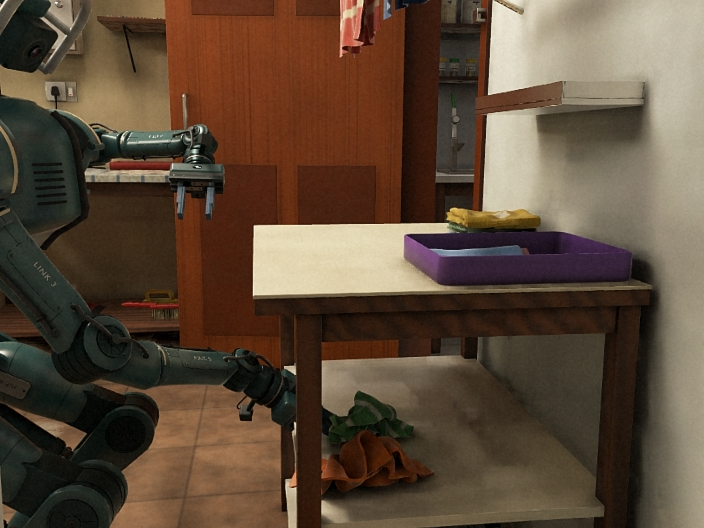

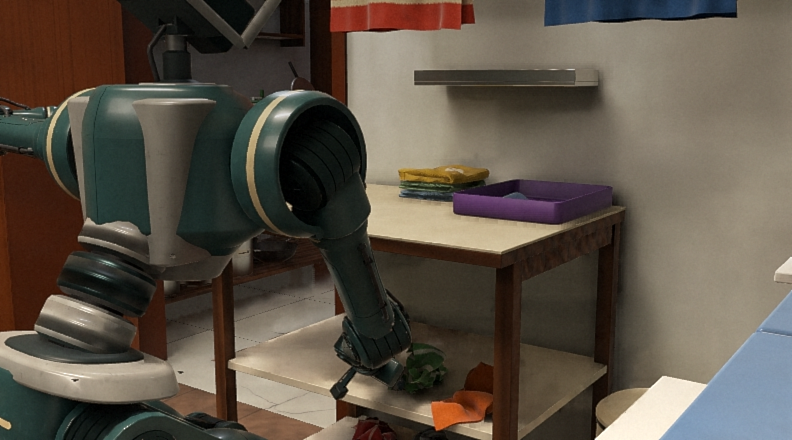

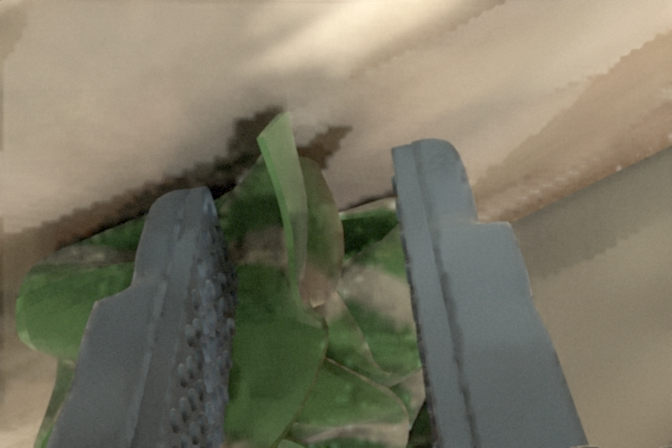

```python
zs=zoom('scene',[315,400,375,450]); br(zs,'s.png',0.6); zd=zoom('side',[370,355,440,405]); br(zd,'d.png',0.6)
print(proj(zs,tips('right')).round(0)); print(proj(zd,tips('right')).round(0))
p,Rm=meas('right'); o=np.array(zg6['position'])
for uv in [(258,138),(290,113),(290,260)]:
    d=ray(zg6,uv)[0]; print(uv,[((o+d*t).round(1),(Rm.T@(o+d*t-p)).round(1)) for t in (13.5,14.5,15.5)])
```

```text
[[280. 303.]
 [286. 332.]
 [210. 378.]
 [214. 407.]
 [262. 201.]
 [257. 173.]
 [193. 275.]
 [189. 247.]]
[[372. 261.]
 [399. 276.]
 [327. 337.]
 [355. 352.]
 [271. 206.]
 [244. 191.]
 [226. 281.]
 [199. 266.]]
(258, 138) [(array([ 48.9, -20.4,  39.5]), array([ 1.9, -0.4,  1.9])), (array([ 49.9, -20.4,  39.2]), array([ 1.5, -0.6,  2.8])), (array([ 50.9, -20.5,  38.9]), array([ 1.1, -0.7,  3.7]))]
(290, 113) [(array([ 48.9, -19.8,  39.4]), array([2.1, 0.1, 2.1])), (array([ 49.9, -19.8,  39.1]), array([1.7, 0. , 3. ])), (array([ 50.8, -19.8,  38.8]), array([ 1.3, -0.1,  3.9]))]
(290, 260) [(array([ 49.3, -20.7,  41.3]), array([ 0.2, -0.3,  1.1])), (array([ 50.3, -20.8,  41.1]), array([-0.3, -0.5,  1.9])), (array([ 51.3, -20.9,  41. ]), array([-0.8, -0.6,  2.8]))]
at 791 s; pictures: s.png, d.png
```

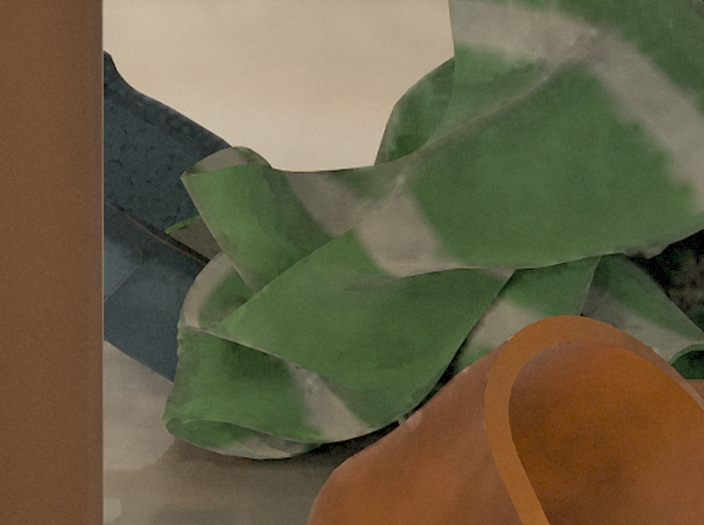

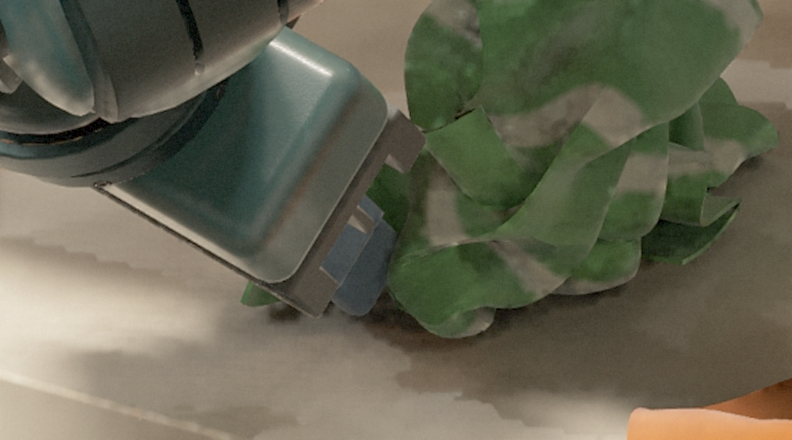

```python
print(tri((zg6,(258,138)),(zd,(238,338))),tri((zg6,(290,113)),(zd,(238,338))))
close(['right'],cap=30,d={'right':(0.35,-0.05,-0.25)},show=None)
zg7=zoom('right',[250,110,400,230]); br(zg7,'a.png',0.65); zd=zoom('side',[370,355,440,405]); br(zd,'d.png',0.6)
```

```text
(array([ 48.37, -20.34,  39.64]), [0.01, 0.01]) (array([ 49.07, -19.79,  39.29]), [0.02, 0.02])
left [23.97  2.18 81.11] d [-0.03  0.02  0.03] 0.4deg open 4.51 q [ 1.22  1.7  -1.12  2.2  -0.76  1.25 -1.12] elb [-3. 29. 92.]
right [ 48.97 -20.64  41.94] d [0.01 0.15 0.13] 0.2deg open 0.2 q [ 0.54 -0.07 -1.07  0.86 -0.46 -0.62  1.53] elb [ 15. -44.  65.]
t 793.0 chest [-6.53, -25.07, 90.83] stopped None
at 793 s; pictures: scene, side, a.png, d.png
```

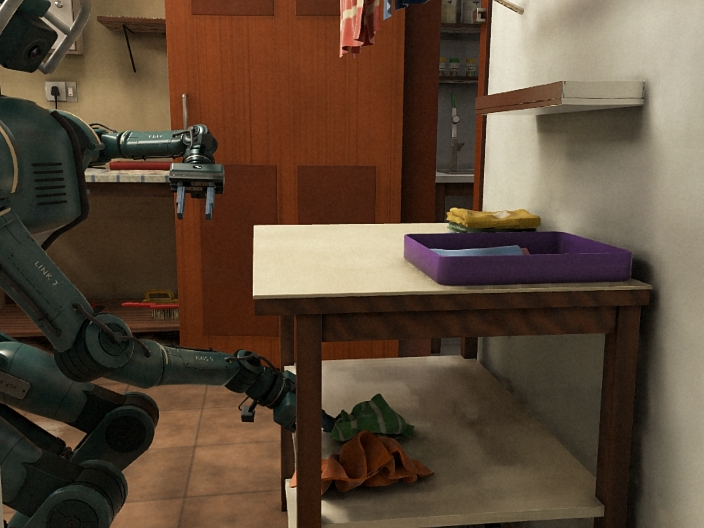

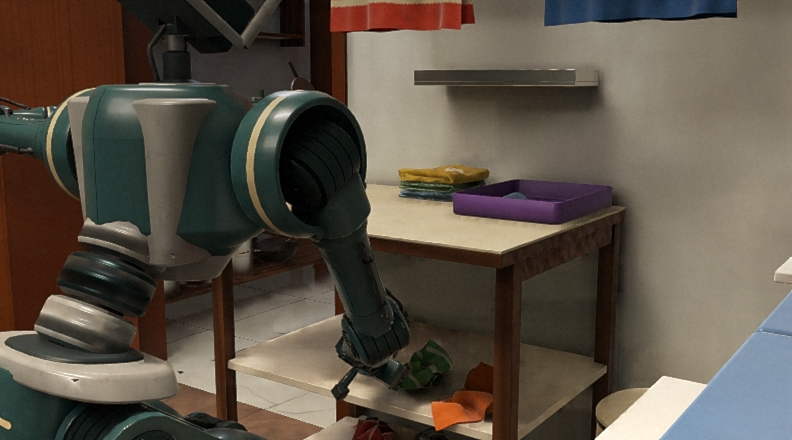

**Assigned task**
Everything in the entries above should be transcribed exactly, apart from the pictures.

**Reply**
```python
zs=zoom('scene',[315,400,375,450]); br(zs,'s.png',0.6); zd=zoom('side',[370,355,440,405]); br(zd,'d.png',0.6)
print(proj(zs,tips('right')).round(0)); print(proj(zd,tips('right')).round(0))
p,Rm=meas('right'); o=np.array(zg6['position'])
for uv in [(258,138),(290,113),(290,260)]:
    d=ray(zg6,uv)[0]; print(uv,[((o+d*t).round(1),(Rm.T@(o+d*t-p)).round(1)) for t in (13.5,14.5,15.5)])
```

```text
[[280. 303.]
 [286. 332.]
 [210. 378.]
 [214. 407.]
 [262. 201.]
 [257. 173.]
 [193. 275.]
 [189. 247.]]
[[372. 261.]
 [399. 276.]
 [327. 337.]
 [355. 352.]
 [271. 206.]
 [244. 191.]
 [226. 281.]
 [199. 266.]]
(258, 138) [(array([ 48.9, -20.4,  39.5]), array([ 1.9, -0.4,  1.9])), (array([ 49.9, -20.4,  39.2]), array([ 1.5, -0.6,  2.8])), (array([ 50.9, -20.5,  38.9]), array([ 1.1, -0.7,  3.7]))]
(290, 113) [(array([ 48.9, -19.8,  39.4]), array([2.1, 0.1, 2.1])), (array([ 49.9, -19.8,  39.1]), array([1.7, 0. , 3. ])), (array([ 50.8, -19.8,  38.8]), array([ 1.3, -0.1,  3.9]))]
(290, 260) [(array([ 49.3, -20.7,  41.3]), array([ 0.2, -0.3,  1.1])), (array([ 50.3, -20.8,  41.1]), array([-0.3, -0.5,  1.9])), (array([ 51.3, -20.9,  41. ]), array([-0.8, -0.6,  2.8]))]
at 791 s; pictures: s.png, d.png
```



```python
print(tri((zg6,(258,138)),(zd,(238,338))),tri((zg6,(290,113)),(zd,(238,338))))
close(['right'],cap=30,d={'right':(0.35,-0.05,-0.25)},show=None)
zg7=zoom('right',[250,110,400,230]); br(zg7,'a.png',0.65); zd=zoom('side',[370,355,440,405]); br(zd,'d.png',0.6)
```

```text
(array([ 48.37, -20.34,  39.64]), [0.01, 0.01]) (array([ 49.07, -19.79,  39.29]), [0.02, 0.02])
left [23.97  2.18 81.11] d [-0.03  0.02  0.03] 0.4deg open 4.51 q [ 1.22  1.7  -1.12  2.2  -0.76  1.25 -1.12] elb [-3. 29. 92.]
right [ 48.97 -20.64  41.94] d [0.01 0.15 0.13] 0.2deg open 0.2 q [ 0.54 -0.07 -1.07  0.86 -0.46 -0.62  1.53] elb [ 15. -44.  65.]
t 793.0 chest [-6.53, -25.07, 90.83] stopped None
at 793 s; pictures: scene, side, a.png, d.png
```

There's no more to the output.